Shares of 3M Co. plummeted toward its biggest one-day decline in over 30 years, after the industrial, health-care and consumer products company reported missed profit and revenue expectations, slashed its full-year outlook, and said it was cutting 2,000 jobs…. The percentage decline was second only to the 26% plunge on Oct. 19, 1987. That is the day referred to as Black Monday, with the Dow registered its biggest-ever one-day crash with a 22.6% tumble.
3M stock took its worst cliff-dive in thirty years today because its revenue plummeted this past quarter. Its stock had been on the rise all year as part and parcel of the recent market-wide rally, showing just how quickly things can turn bad, and how little those bidding up a stock often know about the current business of the company they are buying. It did not fall due to rising costs or bad management, but due to falling sales in almost everything.

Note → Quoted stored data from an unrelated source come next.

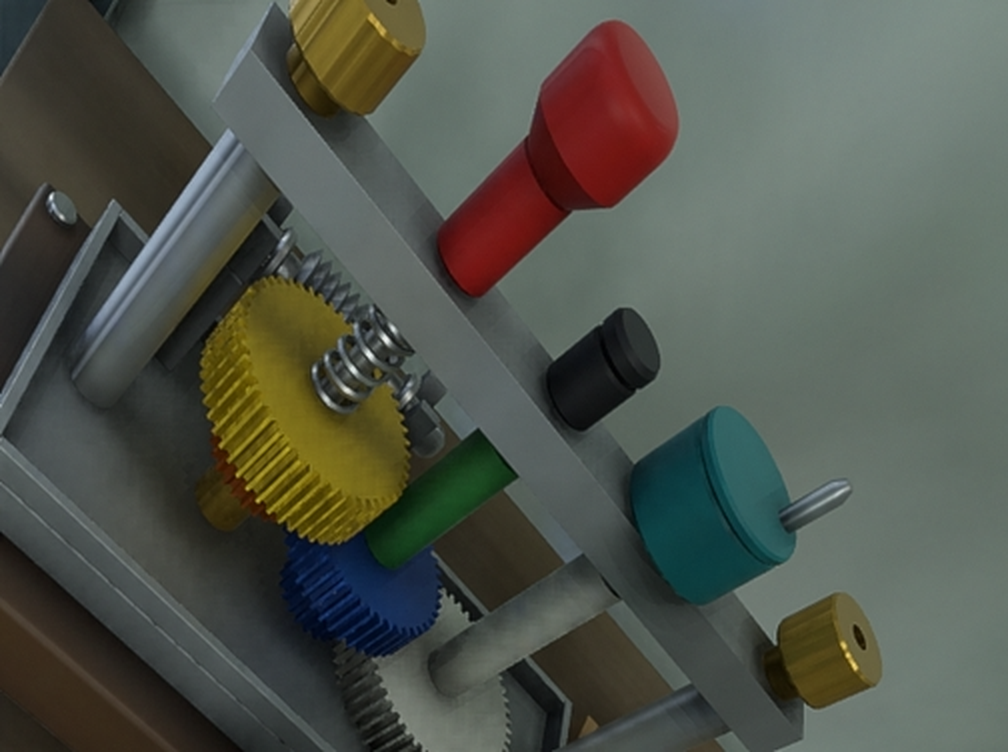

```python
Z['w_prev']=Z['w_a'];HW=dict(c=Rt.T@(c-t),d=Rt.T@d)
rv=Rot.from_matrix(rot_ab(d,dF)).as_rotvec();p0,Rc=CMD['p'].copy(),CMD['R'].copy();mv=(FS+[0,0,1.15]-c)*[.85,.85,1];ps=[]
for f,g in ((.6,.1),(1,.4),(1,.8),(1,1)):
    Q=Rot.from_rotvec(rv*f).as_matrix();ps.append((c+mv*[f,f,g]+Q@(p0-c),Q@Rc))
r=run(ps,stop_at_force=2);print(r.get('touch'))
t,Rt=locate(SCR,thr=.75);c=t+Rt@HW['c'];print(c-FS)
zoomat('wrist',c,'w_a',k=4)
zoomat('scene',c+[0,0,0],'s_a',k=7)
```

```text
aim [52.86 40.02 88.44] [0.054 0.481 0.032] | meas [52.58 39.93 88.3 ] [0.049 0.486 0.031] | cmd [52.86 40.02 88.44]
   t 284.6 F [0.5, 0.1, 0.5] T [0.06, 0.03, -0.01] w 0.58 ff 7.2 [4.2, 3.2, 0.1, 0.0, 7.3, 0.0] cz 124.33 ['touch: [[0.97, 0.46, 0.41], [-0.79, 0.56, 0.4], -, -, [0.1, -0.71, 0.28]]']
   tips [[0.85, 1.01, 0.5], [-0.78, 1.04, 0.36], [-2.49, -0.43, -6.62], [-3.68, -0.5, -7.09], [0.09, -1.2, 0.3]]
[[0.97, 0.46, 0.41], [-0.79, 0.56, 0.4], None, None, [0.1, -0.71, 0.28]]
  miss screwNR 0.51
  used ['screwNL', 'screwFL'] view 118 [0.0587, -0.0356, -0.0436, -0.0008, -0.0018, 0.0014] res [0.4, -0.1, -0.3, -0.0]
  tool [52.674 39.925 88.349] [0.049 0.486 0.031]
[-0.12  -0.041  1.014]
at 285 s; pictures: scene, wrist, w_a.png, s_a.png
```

3M’s worst declines came in its manufacturing for industry and for electronics and energy where revenue was down 6.6% and 11.9% respectively. Now, I know 3M makes a lot of tape, and the government buys a lot of red tape, but I don’t think you can blame this plunge on the government shutdown either, as has been popular in the undeserved euphoria of this earnings season. The business simply wasn’t there to be had.
When you think about what 3M makes you realize it may be a harbinger of the recession I have been predicting for this year, and its graph of what happened today may foreshadow what the stock market looks like soon, too.